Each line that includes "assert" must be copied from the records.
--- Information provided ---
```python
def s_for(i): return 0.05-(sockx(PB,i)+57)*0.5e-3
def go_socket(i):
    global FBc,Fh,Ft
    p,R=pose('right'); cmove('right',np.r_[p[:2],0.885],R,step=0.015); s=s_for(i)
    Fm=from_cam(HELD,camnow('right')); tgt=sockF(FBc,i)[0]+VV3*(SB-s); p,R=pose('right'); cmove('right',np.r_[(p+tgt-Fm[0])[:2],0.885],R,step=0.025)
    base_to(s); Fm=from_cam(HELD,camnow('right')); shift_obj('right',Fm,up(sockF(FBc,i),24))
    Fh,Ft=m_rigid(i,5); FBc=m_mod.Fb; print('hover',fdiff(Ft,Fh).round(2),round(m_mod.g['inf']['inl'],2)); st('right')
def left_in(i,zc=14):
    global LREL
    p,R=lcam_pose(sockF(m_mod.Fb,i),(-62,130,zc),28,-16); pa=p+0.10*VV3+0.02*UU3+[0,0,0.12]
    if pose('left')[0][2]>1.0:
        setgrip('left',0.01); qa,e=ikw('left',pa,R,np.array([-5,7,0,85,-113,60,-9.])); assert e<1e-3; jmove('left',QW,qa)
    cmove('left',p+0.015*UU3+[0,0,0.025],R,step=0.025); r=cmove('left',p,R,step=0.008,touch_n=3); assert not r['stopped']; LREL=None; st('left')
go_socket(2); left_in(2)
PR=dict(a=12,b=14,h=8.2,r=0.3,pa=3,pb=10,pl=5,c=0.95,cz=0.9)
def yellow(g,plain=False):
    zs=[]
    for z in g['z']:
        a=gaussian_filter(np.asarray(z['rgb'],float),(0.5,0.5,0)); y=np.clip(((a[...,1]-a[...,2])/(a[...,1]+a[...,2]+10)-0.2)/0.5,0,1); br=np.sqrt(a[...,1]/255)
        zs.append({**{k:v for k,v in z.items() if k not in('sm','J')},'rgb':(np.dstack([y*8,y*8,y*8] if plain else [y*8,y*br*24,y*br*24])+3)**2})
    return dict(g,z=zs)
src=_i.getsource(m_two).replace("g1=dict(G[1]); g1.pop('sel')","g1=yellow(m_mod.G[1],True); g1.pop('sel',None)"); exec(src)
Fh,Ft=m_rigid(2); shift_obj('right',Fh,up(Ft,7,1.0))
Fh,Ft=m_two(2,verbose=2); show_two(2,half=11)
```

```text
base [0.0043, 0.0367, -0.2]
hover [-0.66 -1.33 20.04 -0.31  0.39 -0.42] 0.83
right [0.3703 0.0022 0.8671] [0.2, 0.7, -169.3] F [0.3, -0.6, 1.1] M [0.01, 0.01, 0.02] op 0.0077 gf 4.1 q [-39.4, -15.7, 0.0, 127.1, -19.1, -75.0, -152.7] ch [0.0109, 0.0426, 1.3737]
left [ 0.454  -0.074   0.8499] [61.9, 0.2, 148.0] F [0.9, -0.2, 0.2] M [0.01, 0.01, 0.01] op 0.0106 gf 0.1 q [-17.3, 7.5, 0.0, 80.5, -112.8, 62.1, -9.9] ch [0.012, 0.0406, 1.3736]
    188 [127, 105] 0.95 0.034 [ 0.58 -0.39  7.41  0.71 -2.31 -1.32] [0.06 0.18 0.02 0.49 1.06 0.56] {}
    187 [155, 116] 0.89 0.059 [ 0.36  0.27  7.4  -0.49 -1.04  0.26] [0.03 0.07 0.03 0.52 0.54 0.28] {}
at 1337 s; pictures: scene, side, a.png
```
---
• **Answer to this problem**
        setgrip('left',0.01); qa,e=ikw('left',pa,R,np.array([-5,7,0,85,-113,60,-9.])); assert e<1e-3; jmove('left',QW,qa)
    cmove('left',p+0.015*UU3+[0,0,0.025],R,step=0.025); r=cmove('left',p,R,step=0.008,touch_n=3); assert not r['stopped']; LREL=None; st('left')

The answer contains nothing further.